La sala en la que nos encontrábamos merecería un capítulo aparte, y sobre todo un par de fotos: el hospital de Shara Zawyia, donde en esos momentos me encontraba, fue construido (creo) a principios del siglo XX por los italianos, y nadie lo ha pintado desde entonces. Los muebles recuerdan a la serie Amar en tiempos revueltos, más por lo desvencijados que por lo antiguos, y la escasa luz que entra por los añejos cristales confiere al ambiente un toque lúgubre que bien podría figurar entre las mejores decoraciones del mes para la revista Mordor In-Design.

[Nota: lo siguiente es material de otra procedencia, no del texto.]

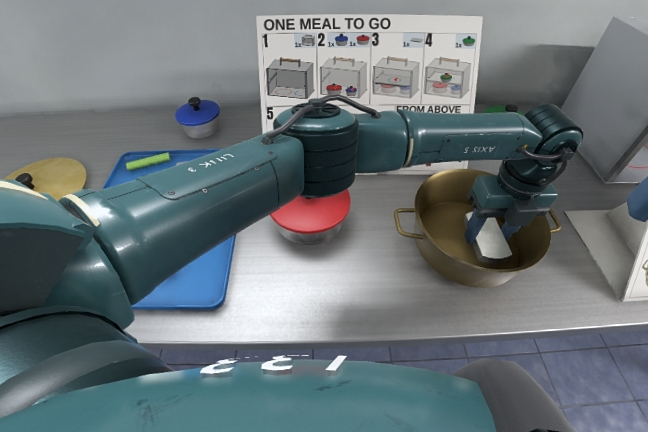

Eso sí, pese a la pinta, y pese a mi triste experiencia pasada, es un buen hospital, que se las apaña para salvar vidas en mitad del caos armado que es el Trípoli de hoy en día. Una vez, por ejemplo, estaban operando a un herido de bala; pues bien, el hombre que le había disparado, herido a su vez, irrumpió en el quirófano con la sana intención de rematarlo. Los médicos lograron poner paz de alguna manera.

Volviendo al día de mi zozobra, ya casi me tocaba a mí ser pinchado. El señor que me precedía denotaba a las claras el miedo a las agujas y, como suele pasar, su inquietud me hizo sentirme tontamente más seguro. La enfermera peripuesta le ató una goma al brazo, le buscó la vena, tomó la jeringuilla… y justo entonces sonó su móvil.

Los libios siempre, siempre contestan al móvil. Y quiero decir siempre: comiendo, conduciendo, durmiendo, nadando, disparando, haciéndose un TAC, y fornicando no lo sé, pero sospecho que también.

La emperifollada enfermera no fue una excepción, y se puso a conversar alegremente. En su mano seguía la jeringuilla que, amenazante cual espada de Damocles o péndulo de Poe, se cernía sobre el brazo de mi indefenso compadre. Tras un minuto de angustia, la enfermera le retiró la goma, pero al ver que la charla se alargaba, se la aplicó de nuevo y procedió a apuñalarle sin más miramientos. No le dio ni algodón para después.

Sin dejar de comentar con su cuñada la boda de la Puri, la enfermera me hizo señas para que me acercara; obedecí, sumiso, mientras para mis adentros pensaba abuelita, abuelita, qué móvil tan grande tienes.

¿Corrí la misma suerte que el anterior cordero? ¿Me perforaron sin compasión? ¿Me saldría una nueva bola de billar en el antebrazo?

Mi nacionalidad quiso ayudarme, ¡bendito segundo apellido! Tanto nombre en la copia de mi pasaporte confundió a la estilosa verduga, quien se vio obligada a interrupir su cháchara para preguntarme cómo leches me llamo en realidad.

Para cuando se lo conseguí explicar, y hubo puesto nombre a la probeta que habría de contener mi sangre, el móvil estaba ya más que olvidado. Me hizo el torniquete, tomó una jeringuilla, apuntó, escuché una risa cruel en mi cabeza…

Salí de allí con un puntito rojo y una leve hinchazón. ¡Al-hamdu-lillah!